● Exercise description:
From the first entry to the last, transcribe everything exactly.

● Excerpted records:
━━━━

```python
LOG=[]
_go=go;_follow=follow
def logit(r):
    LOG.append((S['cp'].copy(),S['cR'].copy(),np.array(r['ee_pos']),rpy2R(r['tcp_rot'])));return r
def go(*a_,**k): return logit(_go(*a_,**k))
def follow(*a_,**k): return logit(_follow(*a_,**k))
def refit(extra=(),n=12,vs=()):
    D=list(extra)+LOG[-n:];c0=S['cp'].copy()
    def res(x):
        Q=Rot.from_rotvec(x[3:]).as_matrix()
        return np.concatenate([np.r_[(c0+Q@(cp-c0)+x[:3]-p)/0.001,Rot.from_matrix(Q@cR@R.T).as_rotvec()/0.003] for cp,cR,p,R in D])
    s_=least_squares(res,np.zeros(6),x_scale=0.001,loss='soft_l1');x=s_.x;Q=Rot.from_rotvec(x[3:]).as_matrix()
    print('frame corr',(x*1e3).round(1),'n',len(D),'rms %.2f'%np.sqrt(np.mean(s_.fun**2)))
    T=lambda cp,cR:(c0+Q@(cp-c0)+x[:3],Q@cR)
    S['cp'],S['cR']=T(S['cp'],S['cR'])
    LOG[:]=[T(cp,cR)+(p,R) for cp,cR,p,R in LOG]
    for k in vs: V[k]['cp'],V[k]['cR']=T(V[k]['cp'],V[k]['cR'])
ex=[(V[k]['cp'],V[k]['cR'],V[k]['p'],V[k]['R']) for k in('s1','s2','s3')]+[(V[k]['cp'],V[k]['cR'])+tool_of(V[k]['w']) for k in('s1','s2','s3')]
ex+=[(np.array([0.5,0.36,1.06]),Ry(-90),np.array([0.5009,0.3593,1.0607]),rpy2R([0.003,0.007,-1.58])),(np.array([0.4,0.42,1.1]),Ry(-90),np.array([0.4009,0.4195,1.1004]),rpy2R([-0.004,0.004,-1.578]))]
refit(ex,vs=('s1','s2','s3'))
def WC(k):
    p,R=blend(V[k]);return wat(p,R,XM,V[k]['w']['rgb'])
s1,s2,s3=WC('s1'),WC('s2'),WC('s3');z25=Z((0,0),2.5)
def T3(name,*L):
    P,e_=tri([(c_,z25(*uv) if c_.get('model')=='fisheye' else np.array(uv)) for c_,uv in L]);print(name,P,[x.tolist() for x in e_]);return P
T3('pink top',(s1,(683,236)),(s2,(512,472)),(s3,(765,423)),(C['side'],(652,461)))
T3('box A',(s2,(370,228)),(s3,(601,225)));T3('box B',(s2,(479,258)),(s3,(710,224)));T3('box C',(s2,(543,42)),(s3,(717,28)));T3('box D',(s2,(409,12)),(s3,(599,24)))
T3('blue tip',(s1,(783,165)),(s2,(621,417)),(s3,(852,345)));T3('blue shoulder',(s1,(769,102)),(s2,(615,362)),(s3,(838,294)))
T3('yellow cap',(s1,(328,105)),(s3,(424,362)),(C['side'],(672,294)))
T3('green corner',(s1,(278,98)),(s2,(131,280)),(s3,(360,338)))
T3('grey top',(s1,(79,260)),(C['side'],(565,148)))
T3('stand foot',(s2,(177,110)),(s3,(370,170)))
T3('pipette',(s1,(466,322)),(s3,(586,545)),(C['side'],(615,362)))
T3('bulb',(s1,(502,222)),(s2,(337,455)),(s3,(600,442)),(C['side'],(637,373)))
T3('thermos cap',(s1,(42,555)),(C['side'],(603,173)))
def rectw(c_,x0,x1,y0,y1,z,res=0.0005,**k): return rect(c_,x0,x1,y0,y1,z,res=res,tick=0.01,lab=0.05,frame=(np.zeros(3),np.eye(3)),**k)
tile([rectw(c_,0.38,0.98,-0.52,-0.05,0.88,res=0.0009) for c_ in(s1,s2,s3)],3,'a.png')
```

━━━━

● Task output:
```python
LOG=[]
_go=go;_follow=follow
def logit(r):
    LOG.append((S['cp'].copy(),S['cR'].copy(),np.array(r['ee_pos']),rpy2R(r['tcp_rot'])));return r
def go(*a_,**k): return logit(_go(*a_,**k))
def follow(*a_,**k): return logit(_follow(*a_,**k))
def refit(extra=(),n=12,vs=()):
    D=list(extra)+LOG[-n:];c0=S['cp'].copy()
    def res(x):
        Q=Rot.from_rotvec(x[3:]).as_matrix()
        return np.concatenate([np.r_[(c0+Q@(cp-c0)+x[:3]-p)/0.001,Rot.from_matrix(Q@cR@R.T).as_rotvec()/0.003] for cp,cR,p,R in D])
    s_=least_squares(res,np.zeros(6),x_scale=0.001,loss='soft_l1');x=s_.x;Q=Rot.from_rotvec(x[3:]).as_matrix()
    print('frame corr',(x*1e3).round(1),'n',len(D),'rms %.2f'%np.sqrt(np.mean(s_.fun**2)))
    T=lambda cp,cR:(c0+Q@(cp-c0)+x[:3],Q@cR)
    S['cp'],S['cR']=T(S['cp'],S['cR'])
    LOG[:]=[T(cp,cR)+(p,R) for cp,cR,p,R in LOG]
    for k in vs: V[k]['cp'],V[k]['cR']=T(V[k]['cp'],V[k]['cR'])
ex=[(V[k]['cp'],V[k]['cR'],V[k]['p'],V[k]['R']) for k in('s1','s2','s3')]+[(V[k]['cp'],V[k]['cR'])+tool_of(V[k]['w']) for k in('s1','s2','s3')]
ex+=[(np.array([0.5,0.36,1.06]),Ry(-90),np.array([0.5009,0.3593,1.0607]),rpy2R([0.003,0.007,-1.58])),(np.array([0.4,0.42,1.1]),Ry(-90),np.array([0.4009,0.4195,1.1004]),rpy2R([-0.004,0.004,-1.578]))]
refit(ex,vs=('s1','s2','s3'))
def WC(k):
    p,R=blend(V[k]);return wat(p,R,XM,V[k]['w']['rgb'])
s1,s2,s3=WC('s1'),WC('s2'),WC('s3');z25=Z((0,0),2.5)
def T3(name,*L):
    P,e_=tri([(c_,z25(*uv) if c_.get('model')=='fisheye' else np.array(uv)) for c_,uv in L]);print(name,P,[x.tolist() for x in e_]);return P
T3('pink top',(s1,(683,236)),(s2,(512,472)),(s3,(765,423)),(C['side'],(652,461)))
T3('box A',(s2,(370,228)),(s3,(601,225)));T3('box B',(s2,(479,258)),(s3,(710,224)));T3('box C',(s2,(543,42)),(s3,(717,28)));T3('box D',(s2,(409,12)),(s3,(599,24)))
T3('blue tip',(s1,(783,165)),(s2,(621,417)),(s3,(852,345)));T3('blue shoulder',(s1,(769,102)),(s2,(615,362)),(s3,(838,294)))
T3('yellow cap',(s1,(328,105)),(s3,(424,362)),(C['side'],(672,294)))
T3('green corner',(s1,(278,98)),(s2,(131,280)),(s3,(360,338)))
T3('grey top',(s1,(79,260)),(C['side'],(565,148)))
T3('stand foot',(s2,(177,110)),(s3,(370,170)))
T3('pipette',(s1,(466,322)),(s3,(586,545)),(C['side'],(615,362)))
T3('bulb',(s1,(502,222)),(s2,(337,455)),(s3,(600,442)),(C['side'],(637,373)))
T3('thermos cap',(s1,(42,555)),(C['side'],(603,173)))
def rectw(c_,x0,x1,y0,y1,z,res=0.0005,**k): return rect(c_,x0,x1,y0,y1,z,res=res,tick=0.01,lab=0.05,frame=(np.zeros(3),np.eye(3)),**k)
tile([rectw(c_,0.38,0.98,-0.52,-0.05,0.88,res=0.0009) for c_ in(s1,s2,s3)],3,'a.png')
```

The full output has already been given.